The Treasury is charged with general oversight of The Crown Estate's business.

As The Crown Estate's sponsor department, the Treasury and its sponsoring minister, the Exchequer Secretary, answers for its affairs in Parliament when the need arises. The Treasury is charged with general oversight of The Crown Estate’s business.

Our Framework Document sets out the broad governance framework within which The Crown Estate and the Treasury operate. It sets out:

  • The Crown Estate’s core duties and powers under the Crown Estate Act, 1961

  • the governance and accountability framework that applies between the roles of The Crown Estate and the Treasury

  • how the day-to-day relationship works in practice, including in relation to governance and financial matters, building upon the framework established by the Act.

The Crown Estate updates the Treasury with regular information, including the quarterly performance update supplied to the Board (comprising both financial and non-financial performance), information about significant business developments, details of the approved Business Plan and key targets, and information about any unusual or innovative proposals.  

The Crown Estate discusses with the Treasury its revenue targets for three years ahead and reviews them with the Treasury annually. The targets take account of the likely development of the income stream from The Crown Estate’s business units, as well as market and general economic conditions.

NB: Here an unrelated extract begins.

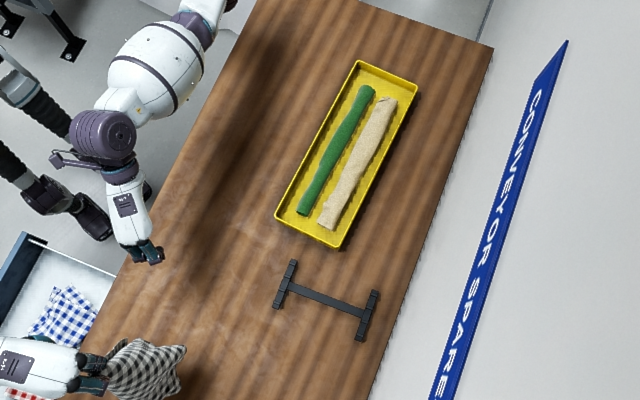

Currently (and until agreed otherwise to reflect changed market conditions), The Crown Estate measures its performance against:

  • the revenue targets agreed with the Board and discussed with the Treasury

  • an appropriate real estate market total return benchmark (MSCI) and bespoke milestones for its Marine business unit

  • sustainability targets updated from time to time as appropriate.

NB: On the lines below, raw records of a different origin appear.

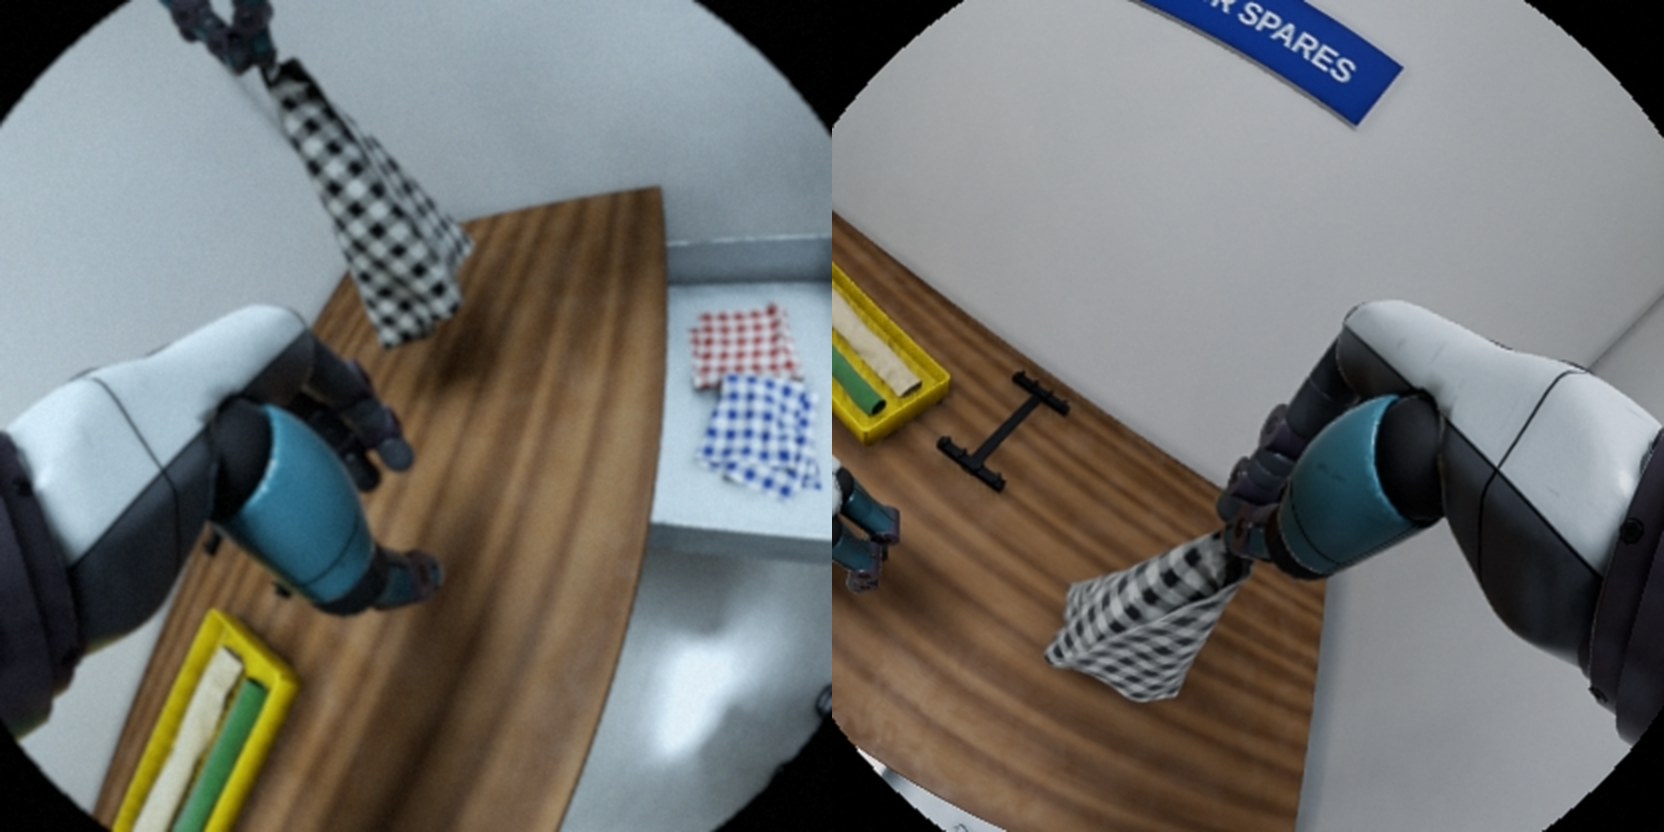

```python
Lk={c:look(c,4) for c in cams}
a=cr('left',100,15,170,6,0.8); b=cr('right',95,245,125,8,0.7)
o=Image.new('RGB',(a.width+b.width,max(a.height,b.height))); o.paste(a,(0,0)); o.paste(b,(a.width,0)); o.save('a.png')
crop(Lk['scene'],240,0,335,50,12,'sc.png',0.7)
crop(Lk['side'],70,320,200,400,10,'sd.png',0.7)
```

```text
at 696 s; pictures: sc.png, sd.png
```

The Crown Estate’s staff are not civil servants. They are employees of The Crown Estate. The remuneration policy and framework for The Crown Estate’s staff is the responsibility of the Board’s Remuneration Committee, whose approach to remuneration packages is that they should:

  • promote the long-term interests of The Crown Estate, having regard to the duties of the Commissioners

  • be sufficient to attract and motivate high calibre individuals and skills

  • be structured to link remuneration of all employees to performance in line with The Crown Estate’s strategy and performance

  • be aligned with the objectives set out in the framework document

  • deliver value for money

  • take account of Managing Public Money principles

The current remuneration framework set by the Remuneration Committee and agreed by the Treasury is aligned to a structure that is common practice in private sector commercial organisations and consists of three broad elements: base salaries; annual performance bonuses; and a long-term incentive plan for the most senior, highest potential and value creating roles. Remuneration payable to The Crown Estate’s Commissioners is set by the Treasury.